While there have been many diets touted as being the best diet for metabolic syndrome, the overall components of most of these plans are the same. Here are a few traits that are found in each of them:
- Emphasis on fruits and vegetables
- Low in saturated fats
- High in fiber
- Avoid foods with added sugars
- Limit alcohol
- Choose lean proteins
When looking at different metabolic syndrome diet plans there are a few that are worth mentioning. There are data that suggest that the diets presented below can prevent and be used in the treatment of this syndrome.
The Mediterranean Diet
Previous research has shown that the Mediterranean diet can help prevent heart disease. A Mediterranean style diet is filled with colorful fruits and vegetables, whole grains, fats such as olive oil, low-fat dairy, and lean proteins such as fish or chicken. This style of diet is rich in anti-inflammatory compounds as well as antioxidants, and can be quite easy to adapt to.
It is sometimes referred to as the Prasouda diet, which you can read much more about right here.
The DASH Diet
The DASH diet stands for Dietary Approaches to Stop Hypertension. This diet has been found to be effective in the treatment of hypertension, and has been indicated as being effective in both lowering high cholesterol and in the treatment of metabolic syndrome.
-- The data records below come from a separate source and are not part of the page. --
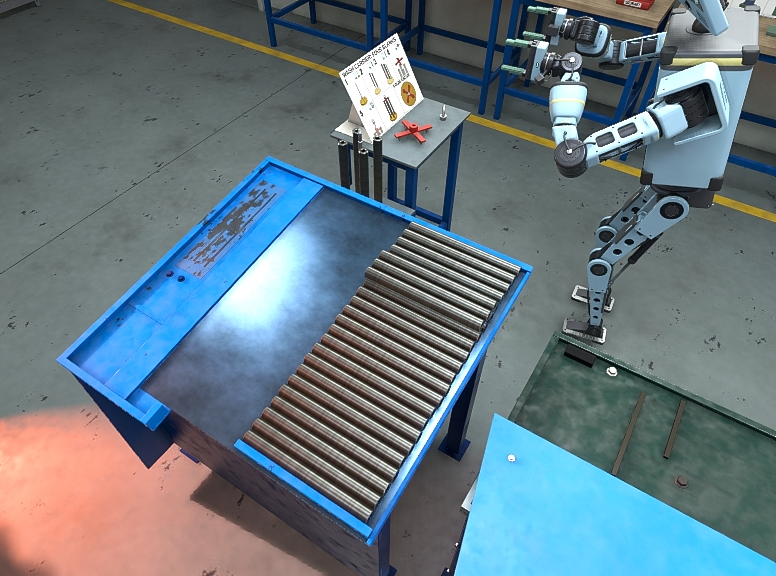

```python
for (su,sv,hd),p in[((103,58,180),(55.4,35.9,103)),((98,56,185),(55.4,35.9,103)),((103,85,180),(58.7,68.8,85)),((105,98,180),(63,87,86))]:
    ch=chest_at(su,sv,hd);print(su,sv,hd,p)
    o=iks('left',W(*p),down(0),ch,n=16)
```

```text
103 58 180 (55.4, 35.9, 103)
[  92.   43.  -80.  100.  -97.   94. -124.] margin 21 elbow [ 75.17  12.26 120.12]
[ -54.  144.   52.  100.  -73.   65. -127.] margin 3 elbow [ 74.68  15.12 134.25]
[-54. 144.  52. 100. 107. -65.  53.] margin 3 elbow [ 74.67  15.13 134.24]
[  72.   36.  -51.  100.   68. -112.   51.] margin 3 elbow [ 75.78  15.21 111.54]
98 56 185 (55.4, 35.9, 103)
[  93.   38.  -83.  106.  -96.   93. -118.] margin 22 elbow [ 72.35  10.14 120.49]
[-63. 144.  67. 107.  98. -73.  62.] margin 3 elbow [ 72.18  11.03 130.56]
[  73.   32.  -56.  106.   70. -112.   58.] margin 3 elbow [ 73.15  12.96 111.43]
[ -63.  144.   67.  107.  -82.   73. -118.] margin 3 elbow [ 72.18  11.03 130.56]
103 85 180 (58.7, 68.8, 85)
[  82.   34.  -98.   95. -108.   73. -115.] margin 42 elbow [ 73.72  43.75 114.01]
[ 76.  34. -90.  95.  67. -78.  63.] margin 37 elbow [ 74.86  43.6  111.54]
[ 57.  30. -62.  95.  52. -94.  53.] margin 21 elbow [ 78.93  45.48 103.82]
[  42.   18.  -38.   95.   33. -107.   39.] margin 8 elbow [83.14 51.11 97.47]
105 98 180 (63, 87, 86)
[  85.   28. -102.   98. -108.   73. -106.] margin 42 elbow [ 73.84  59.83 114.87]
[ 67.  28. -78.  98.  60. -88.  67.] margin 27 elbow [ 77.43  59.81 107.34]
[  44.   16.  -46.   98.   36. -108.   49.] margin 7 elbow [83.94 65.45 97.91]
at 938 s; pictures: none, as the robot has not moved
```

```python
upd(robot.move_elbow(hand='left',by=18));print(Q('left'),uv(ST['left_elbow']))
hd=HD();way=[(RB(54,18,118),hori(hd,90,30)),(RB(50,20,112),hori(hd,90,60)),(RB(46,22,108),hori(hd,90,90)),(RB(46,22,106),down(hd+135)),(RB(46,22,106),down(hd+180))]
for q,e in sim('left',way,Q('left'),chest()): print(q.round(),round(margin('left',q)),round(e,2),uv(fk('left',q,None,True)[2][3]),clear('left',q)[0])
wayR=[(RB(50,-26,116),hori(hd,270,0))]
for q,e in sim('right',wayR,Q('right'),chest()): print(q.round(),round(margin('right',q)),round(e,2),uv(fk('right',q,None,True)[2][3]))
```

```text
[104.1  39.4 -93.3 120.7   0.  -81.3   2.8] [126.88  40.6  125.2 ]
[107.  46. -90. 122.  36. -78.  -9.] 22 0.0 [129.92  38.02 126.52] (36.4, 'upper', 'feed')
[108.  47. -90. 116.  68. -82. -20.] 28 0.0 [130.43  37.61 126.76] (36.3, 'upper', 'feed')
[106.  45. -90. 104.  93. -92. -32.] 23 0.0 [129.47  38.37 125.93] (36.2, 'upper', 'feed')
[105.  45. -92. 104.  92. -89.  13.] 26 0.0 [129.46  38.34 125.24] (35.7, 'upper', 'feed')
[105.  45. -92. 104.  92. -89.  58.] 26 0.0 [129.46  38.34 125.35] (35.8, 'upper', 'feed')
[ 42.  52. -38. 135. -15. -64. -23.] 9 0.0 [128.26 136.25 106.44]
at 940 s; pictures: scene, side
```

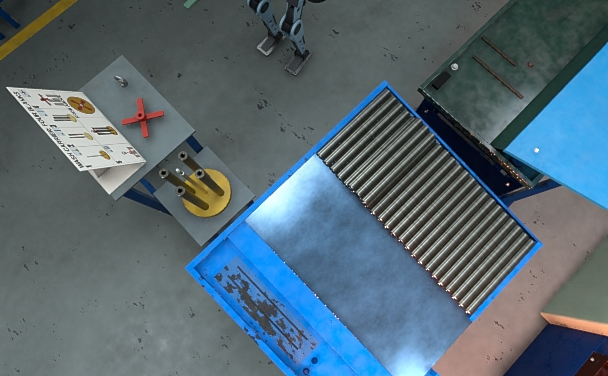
In addition to the DASH diet, there is DASH Sodium, where the daily allowance of salt is reduced down to 1,500mg per day.
Depending on your caloric needs, the DASH diet will consist of a certain number of servings from various food groups everyday. It is recommended when following the DASH diet to start slowly and incorporate these dietary changes over time rather than all at once.
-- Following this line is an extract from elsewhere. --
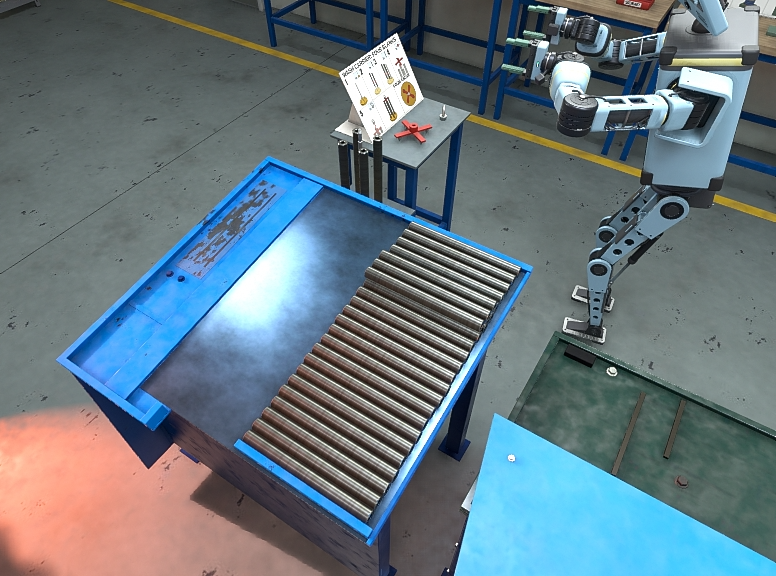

Because the DASH diet is centered around servings is it is very important that you become aware of what constitutes a serving. You may find investing in a small kitchen scale very helpful for keeping track of your portions until you are more familiar with what proper portions look like.
How To Start a Metabolic Syndrome Diet
As mentioned earlier in this article, you don’t need to overhaul your diet overnight to reap the benefits of a metabolic syndrome diet plan. In fact, making big sweeping changes to your diet can sometimes be detrimental to your success. Instead, you should choose to make small sustainable changes in your diet, which over time will yield big results.
Here are a few suggested ideas for how to begin incorporating a metabolic syndrome diet plan into your daily life:
- Add one extra vegetable into your daily diet
- Replace white bread with whole wheat bread
- Eliminate one soda a day and replace it with unsweetened green tea or water
- Use olive oil instead of vegetable oil
- Make one meal a week a vegetarian meal
Of course, you should consult your physician before making any drastic changes to your diet and lifestyle. Ask your doctor what physical activities would be okay for you to engage in as well. Research has shown that a combination of diet and exercise has been found to be beneficial in the treatment of metabolic syndrome.
Use this information and take charge of your health today!